News Release

Scholar Hopes Anthology Of Plays Illuminates Status Of Black Women

Book Announcement

University of Illinois at Urbana-Champaign, News Bureau

CHAMPAIGN, Ill. -- Nearly a decade after the dismantling of apartheid, one group of South Africans is still struggling for recognition. That group, according to University of Illinois theater professor Kathy A. Perkins, is black South African women.

The women's voices just became dramatically louder with the publication of "Black South African Women: An Anthology of Plays," edited by Perkins and issued in the United States in January by Routledge and in South Africa by the University of Cape Town Press. The compilation of six full-length and four one-act plays -- by men and women -- represents a wide spectrum of women's experiences. Abuse, disappointment, identity, racism and sexism are present in the stories, but so, too, are themes of resilience, resistance, survival and liberation.

"My hope is that this anthology, one of the first to focus exclusively on the lives of black South African women through drama, will contribute to the reader's understanding of the position of these black women," Perkins wrote in the introduction to the book. "This anthology fills a major gap, since the majority of published plays on South Africa focus primarily on men."

Perkins said her familiarity with South African theater dates to 1979, when she met a group of South African exiles who were studying in the United States. Her interest in the arts, culture and politics of South Africa grew in the 1980s, when she worked as a lighting designer on several New

York-area productions mounted by South African artists. With revolutionary change sweeping across the South African landscape -- starting with Nelson Mandela's release from prison in 1990 -- Perkins said she couldn't help but wonder what role black women were playing in the unfolding drama.

"I began seeking some answers in the dramas of the old and new South Africa, but discovered there were very few plays that dealt with the role of black women, and even fewer written by black women," she said. To uncover those stories, which Perkins was convinced were there, she decided to go directly to the source. In 1995, she made the first of four trips to South Africa to connect with female playwrights and encourage them to share their stories with the rest of the world.

During those visits, Perkins met a number of playwrights whose works were being produced, though not on the same level as work by the playwrights' male counterparts. She also discovered that cultural factors accounted for the women's limited exposure beyond South Africa's borders.

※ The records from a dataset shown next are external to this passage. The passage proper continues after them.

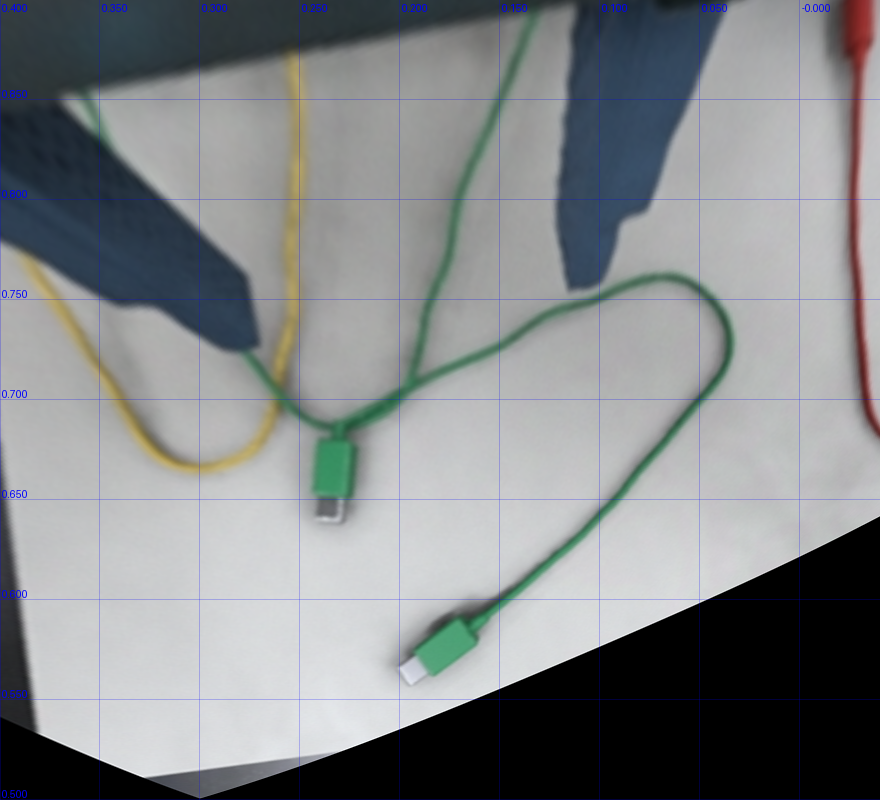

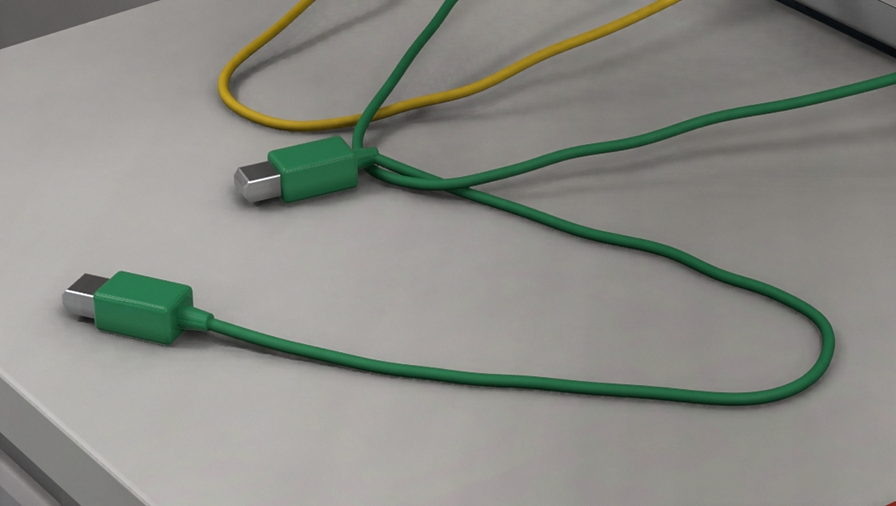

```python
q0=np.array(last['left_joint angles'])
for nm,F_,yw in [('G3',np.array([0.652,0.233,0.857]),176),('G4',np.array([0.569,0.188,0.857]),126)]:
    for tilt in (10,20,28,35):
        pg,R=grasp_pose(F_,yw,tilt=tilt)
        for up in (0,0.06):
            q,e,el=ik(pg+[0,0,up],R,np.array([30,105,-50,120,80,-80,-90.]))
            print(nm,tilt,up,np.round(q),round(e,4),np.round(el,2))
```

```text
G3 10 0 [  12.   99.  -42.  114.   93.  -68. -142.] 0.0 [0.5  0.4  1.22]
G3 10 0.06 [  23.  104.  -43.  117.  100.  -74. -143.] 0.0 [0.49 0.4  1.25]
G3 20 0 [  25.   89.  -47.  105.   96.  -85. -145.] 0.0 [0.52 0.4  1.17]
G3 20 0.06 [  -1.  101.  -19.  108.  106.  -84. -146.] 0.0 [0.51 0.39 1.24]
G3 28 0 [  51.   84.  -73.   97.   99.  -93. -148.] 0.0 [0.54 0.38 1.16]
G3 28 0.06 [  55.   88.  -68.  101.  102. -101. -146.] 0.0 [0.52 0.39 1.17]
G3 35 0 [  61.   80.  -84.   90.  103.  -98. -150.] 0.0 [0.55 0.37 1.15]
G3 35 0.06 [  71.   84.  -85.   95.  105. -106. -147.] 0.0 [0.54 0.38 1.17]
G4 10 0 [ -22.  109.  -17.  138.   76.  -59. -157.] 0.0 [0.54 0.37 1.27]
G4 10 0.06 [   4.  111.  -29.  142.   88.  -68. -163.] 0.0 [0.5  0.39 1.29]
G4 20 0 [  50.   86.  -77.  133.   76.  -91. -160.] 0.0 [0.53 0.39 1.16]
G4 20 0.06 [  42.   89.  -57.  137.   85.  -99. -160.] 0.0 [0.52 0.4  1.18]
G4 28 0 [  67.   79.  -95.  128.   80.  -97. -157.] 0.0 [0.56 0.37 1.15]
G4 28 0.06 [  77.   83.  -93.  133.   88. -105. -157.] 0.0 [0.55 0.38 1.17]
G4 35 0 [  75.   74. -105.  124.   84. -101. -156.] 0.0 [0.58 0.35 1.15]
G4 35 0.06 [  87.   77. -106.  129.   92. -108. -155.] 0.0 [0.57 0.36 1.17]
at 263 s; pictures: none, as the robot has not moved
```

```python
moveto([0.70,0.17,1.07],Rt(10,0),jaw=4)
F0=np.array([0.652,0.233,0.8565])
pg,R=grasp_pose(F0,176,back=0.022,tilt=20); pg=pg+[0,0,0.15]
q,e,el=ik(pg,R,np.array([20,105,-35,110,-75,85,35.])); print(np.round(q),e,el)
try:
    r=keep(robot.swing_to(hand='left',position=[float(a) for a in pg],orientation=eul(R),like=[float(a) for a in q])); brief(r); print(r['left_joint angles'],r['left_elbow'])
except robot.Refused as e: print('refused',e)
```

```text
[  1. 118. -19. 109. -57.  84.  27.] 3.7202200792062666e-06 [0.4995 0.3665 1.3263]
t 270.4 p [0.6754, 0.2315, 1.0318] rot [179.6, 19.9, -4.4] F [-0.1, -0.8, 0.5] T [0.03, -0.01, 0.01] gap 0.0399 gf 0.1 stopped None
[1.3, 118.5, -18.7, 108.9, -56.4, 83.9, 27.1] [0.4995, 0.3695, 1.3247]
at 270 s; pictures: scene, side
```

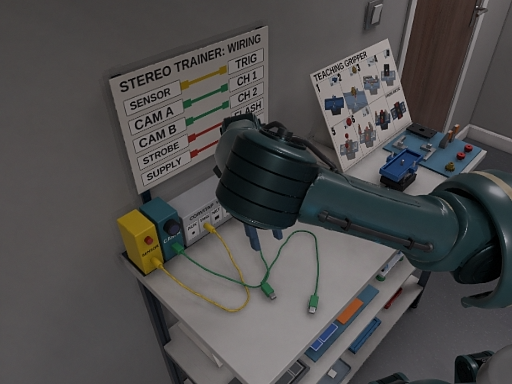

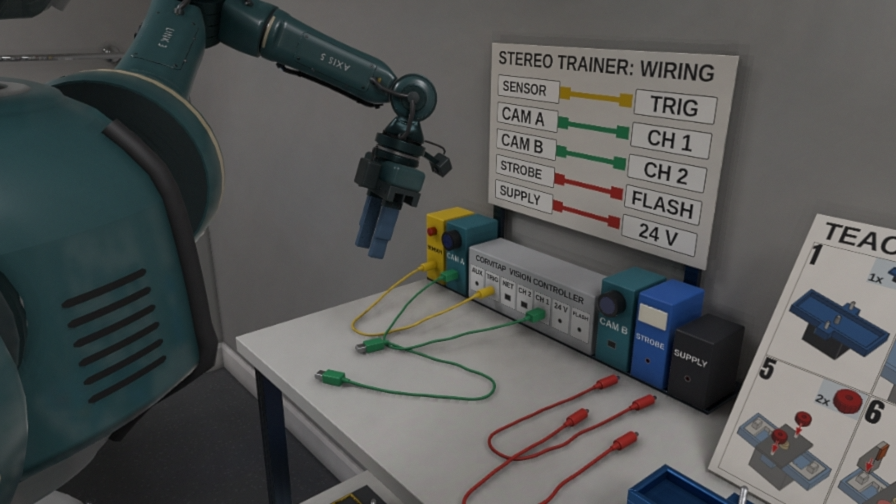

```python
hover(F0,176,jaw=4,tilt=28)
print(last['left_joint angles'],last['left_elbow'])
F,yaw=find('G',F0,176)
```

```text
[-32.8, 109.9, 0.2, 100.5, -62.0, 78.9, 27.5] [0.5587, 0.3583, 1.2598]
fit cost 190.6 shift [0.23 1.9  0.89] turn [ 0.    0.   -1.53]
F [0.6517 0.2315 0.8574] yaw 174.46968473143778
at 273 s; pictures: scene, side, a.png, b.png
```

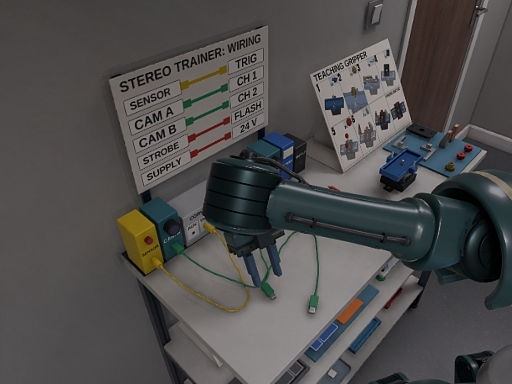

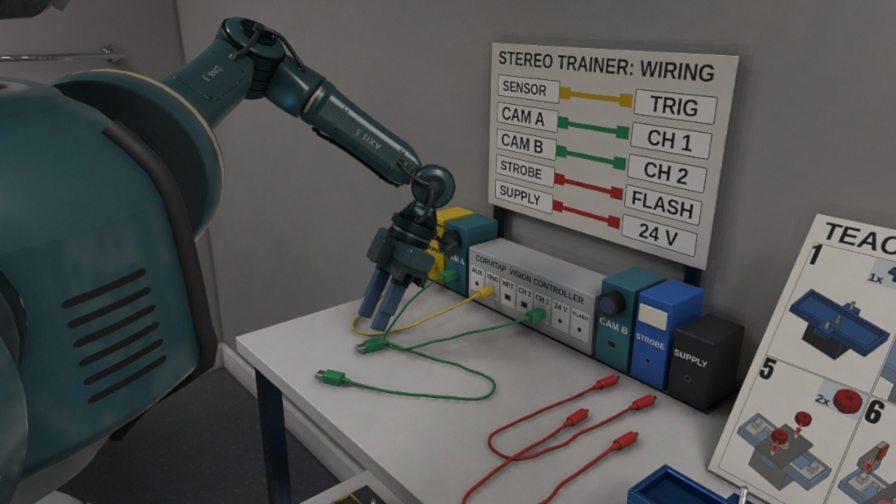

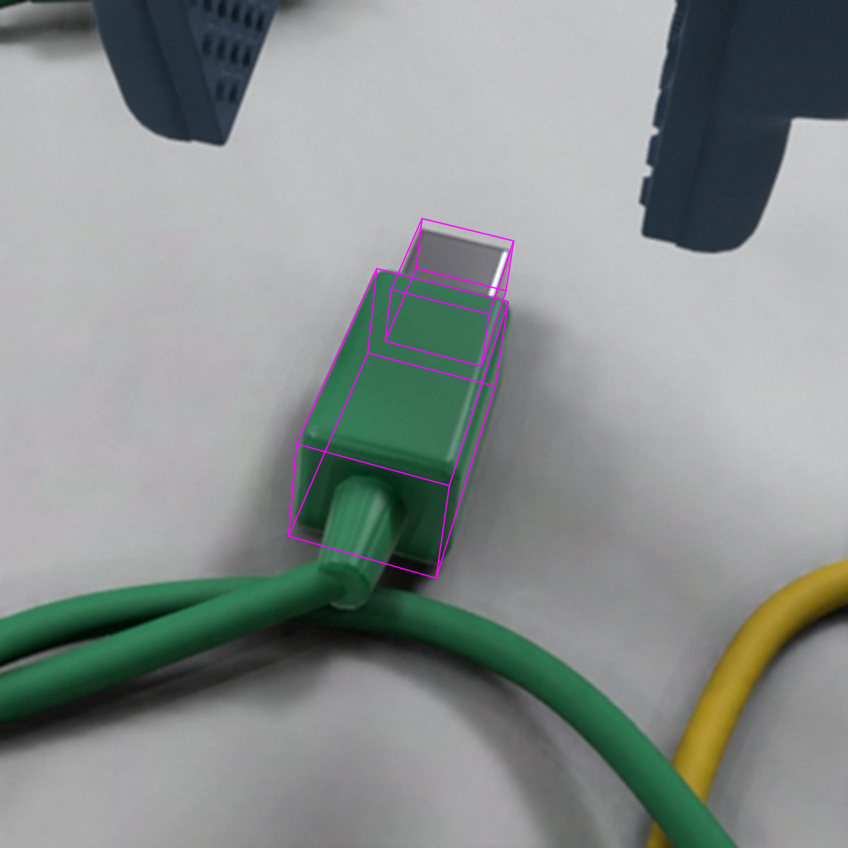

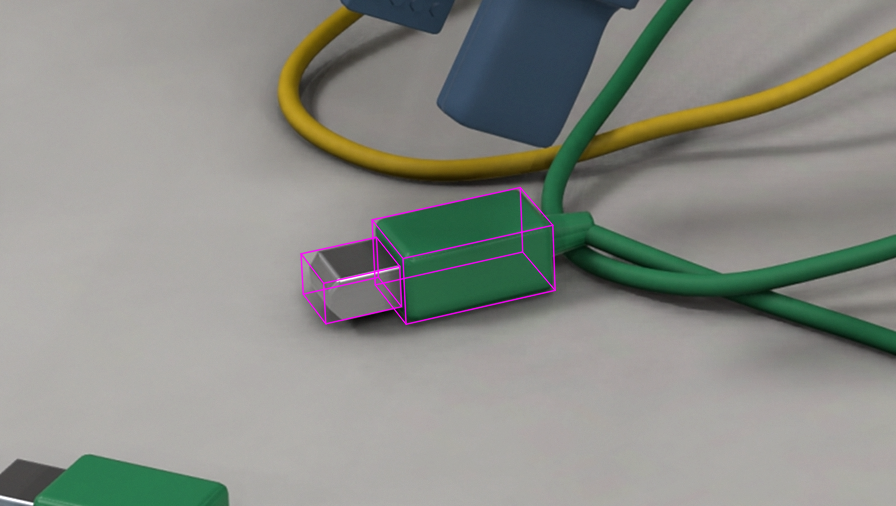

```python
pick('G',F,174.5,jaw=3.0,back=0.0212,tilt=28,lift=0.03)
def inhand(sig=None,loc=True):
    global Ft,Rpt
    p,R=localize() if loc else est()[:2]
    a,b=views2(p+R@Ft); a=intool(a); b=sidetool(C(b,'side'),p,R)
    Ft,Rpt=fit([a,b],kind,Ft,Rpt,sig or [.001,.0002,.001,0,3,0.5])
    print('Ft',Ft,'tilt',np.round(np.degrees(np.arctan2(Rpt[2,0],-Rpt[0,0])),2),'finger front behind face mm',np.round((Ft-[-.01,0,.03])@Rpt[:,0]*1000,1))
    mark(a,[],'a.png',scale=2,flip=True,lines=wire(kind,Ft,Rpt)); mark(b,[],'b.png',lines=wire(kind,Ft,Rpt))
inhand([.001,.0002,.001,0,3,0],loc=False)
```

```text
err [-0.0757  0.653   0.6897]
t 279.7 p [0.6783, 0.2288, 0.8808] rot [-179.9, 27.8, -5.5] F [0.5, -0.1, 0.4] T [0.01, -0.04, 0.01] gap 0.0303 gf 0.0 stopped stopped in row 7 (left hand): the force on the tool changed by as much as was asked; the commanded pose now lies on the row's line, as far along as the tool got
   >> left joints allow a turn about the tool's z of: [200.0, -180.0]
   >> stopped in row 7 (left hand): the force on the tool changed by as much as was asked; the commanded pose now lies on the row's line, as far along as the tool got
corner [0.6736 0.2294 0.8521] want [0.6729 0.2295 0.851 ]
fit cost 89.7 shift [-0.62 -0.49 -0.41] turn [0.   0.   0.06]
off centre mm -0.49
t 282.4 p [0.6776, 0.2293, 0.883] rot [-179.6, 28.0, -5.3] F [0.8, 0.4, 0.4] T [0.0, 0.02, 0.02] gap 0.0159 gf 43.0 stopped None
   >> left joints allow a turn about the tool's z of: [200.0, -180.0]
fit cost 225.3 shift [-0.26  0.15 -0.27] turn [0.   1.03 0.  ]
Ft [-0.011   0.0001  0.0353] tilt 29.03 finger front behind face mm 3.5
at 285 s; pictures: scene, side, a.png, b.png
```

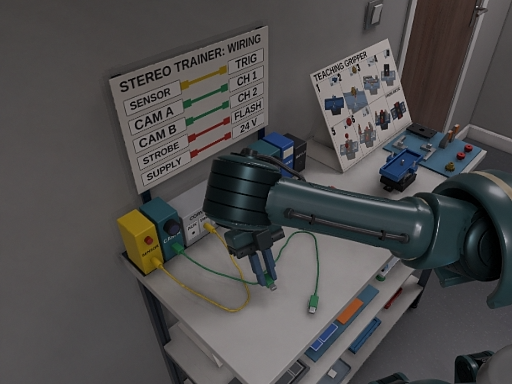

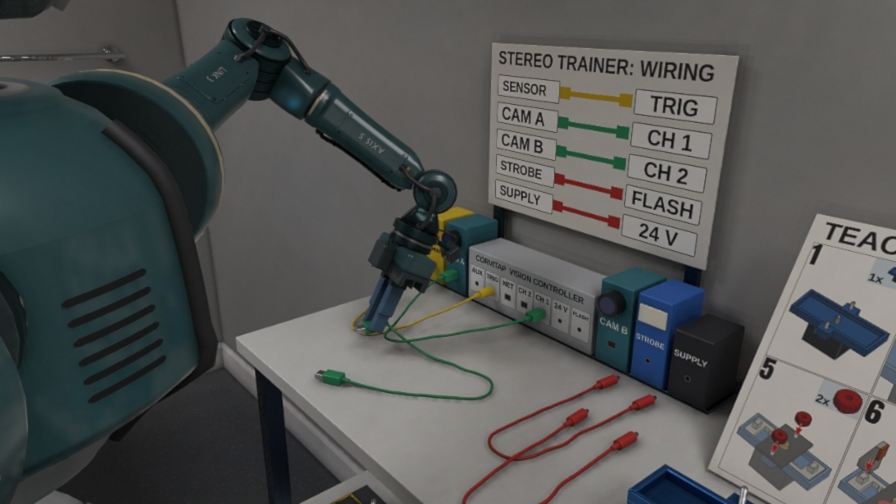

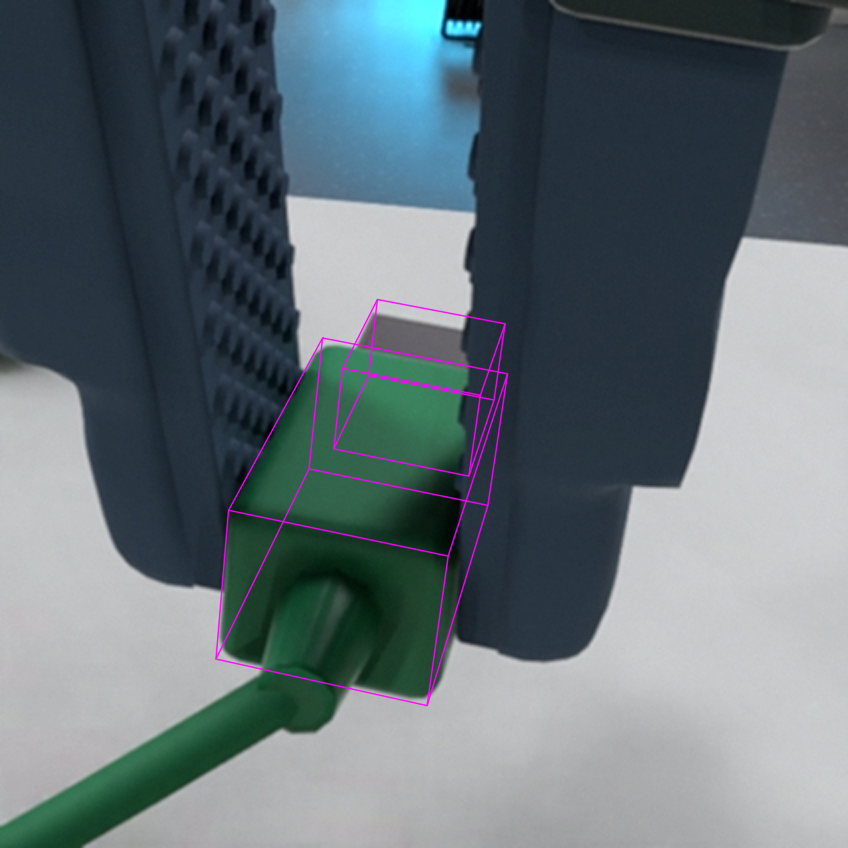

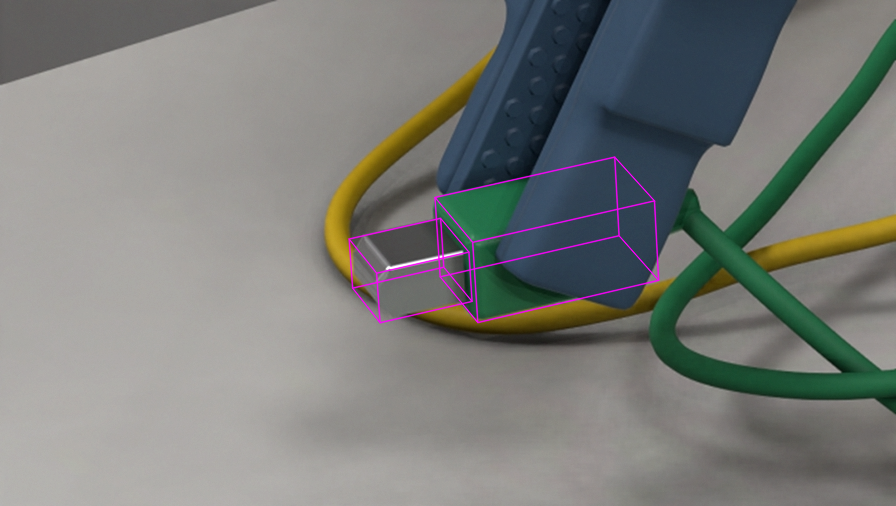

"I learned that in traditional South African cultures, women were primarily storytellers, and, as is typical throughout Africa, the oral tradition dominates in theater. Traditional theater in black South Africa is designed for performing and not primarily to be written and published."

Compounding the playwrights' visibility problems, Perkins said, was that "censorship under apartheid contributed in part to the lack of plays by blacks in general." Actors often possessed only sections of a banned script, to prevent the complete work from reaching government officials, she said.